Chuck (now a computer science professor at Utah Valley State College) is also where I got the term "Latent Typing." I didn't make it up, it has history in computer science. See, for example, Types and Programming Languages, Benjamin C. Pierce, MIT Press, 2002.

"Java is a Statically Typed Language ...

...and Bruce prefers dynamic typing." I should take another shot at making this clear.

I am well aware of the value of static typing. Going from pre-ANSI C to C++ made me think that enough static type checking might be able to guarantee the proper execution of all programs.

But eventually I saw that static type checking is just one form of testing. And testing is what your program needs. It's great if the compiler can perform those tests for you, and it can make things a lot easier when it does. But static testing is only one part of the picture, and has its limits. At some point you must also have dynamic testing, as you try to get your coverage more and more complete.

Ironically (in this discussion) dynamic testing is one of the things that Java brought to the table. C++ is actually the language that can be called (almost) purely statically-typed. The runtime model in C++ is that of C, which is to say, that of assembly, which is to say "effectively none." C++ must do all of its checking at compile-time; it has no choice[2]. The Java designers understood that some tests, array-bounds checking and incorrect casts, to name two, must occur at runtime. So Java has sophisticated runtime support, and this allows powerful features such as reflection that C++ could not hope to duplicate.

So Java (and C#) has both compile-time testing and runtime testing. Of course, there's another boundary – the language system can only know so much, and at some point you have to start writing your own tests, that know the specifics of your particular program.

I do not mean to argue against static type checking. Discovering errors is the goal, and if they can be discovered (A) at the earliest point in the development process and (B) automatically, by the compiler, that seems like a good thing (however, the XP folks have cast some doubts on the conventional wisdom that the cost of an error goes up exponentially the later it is found). Even Python has pychecker, a tool to perform static checks.

The issue is trickier than that. What I'm trying to point out is the tradeoff between when the errors are found, and how much it's costing to find them. And as much as we like answers that are hard and fast, saying "static type checking is universally good and always the best solution" is a recipe for eventual disaster, because even the most avid static type checking fan will grow tired of arguing with the compiler when enough rules have been heaped upon the language. The desire for expression over constraint will eventually win out.

Java Generics are a good example of this. They prevent ClassCastExceptions. How big of a problem is this, versus the overhead of (1) learning and (2) maintaining the code of the new syntax of the feature? I've made a similar argument about checked exceptions – the type of error they prevent is not worth the cost. In both cases the errors can still be found, by automatic language mechanisms, at runtime. So it's still an improvement over a purely-statically-typed language like C++ (yes, I'm aware of runtime exception checking in C++, but I'm trying to speak in general terms).

So to summarize, I maintain:

  1. It's about testing the correctness of your code and your system.

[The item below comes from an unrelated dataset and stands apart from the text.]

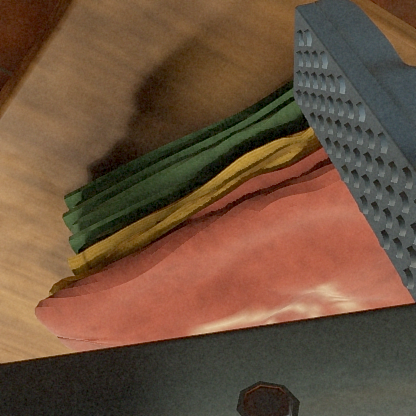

  2. Testing is a spectrum: compile-time, runtime, hand-written.

  3. Whenever you choose one part of the spectrum over another, it's a tradeoff.
Always choosing the static checking approach as the only viable option will ultimately produce a programming system that is intractable.

No early protest?

I will take issue with Neal when he says:

"You might not agree with migration compatibility as a goal for the generics extension to Java. That would have been very useful feedback in 1999 when jsr14 was formed, and in fact the issue was discussed at great length at the time. Whatever your feelings, I hope you agree that now, a month before the product ships, is a poor time to reconsider the most fundamental design goals that were set five years earlier for the product and on which the existing design and implementation depends deeply."

If Neal is referring to me, personally, he's almost right. My first comment on generics was last March, when I discovered (as I began my initial struggle with Java generics, thinking that it would be a cake walk because I knew so much about C++ templates and that naturally generics would be simpler than that) that generics did not support latent typing, a feature I just assumed would be available in anything that purported to be a parameterized type system, since every other one that I had seen at that time did (C# generics also doesn't support latent typing, for reasons of cross-language compatibility on .NET).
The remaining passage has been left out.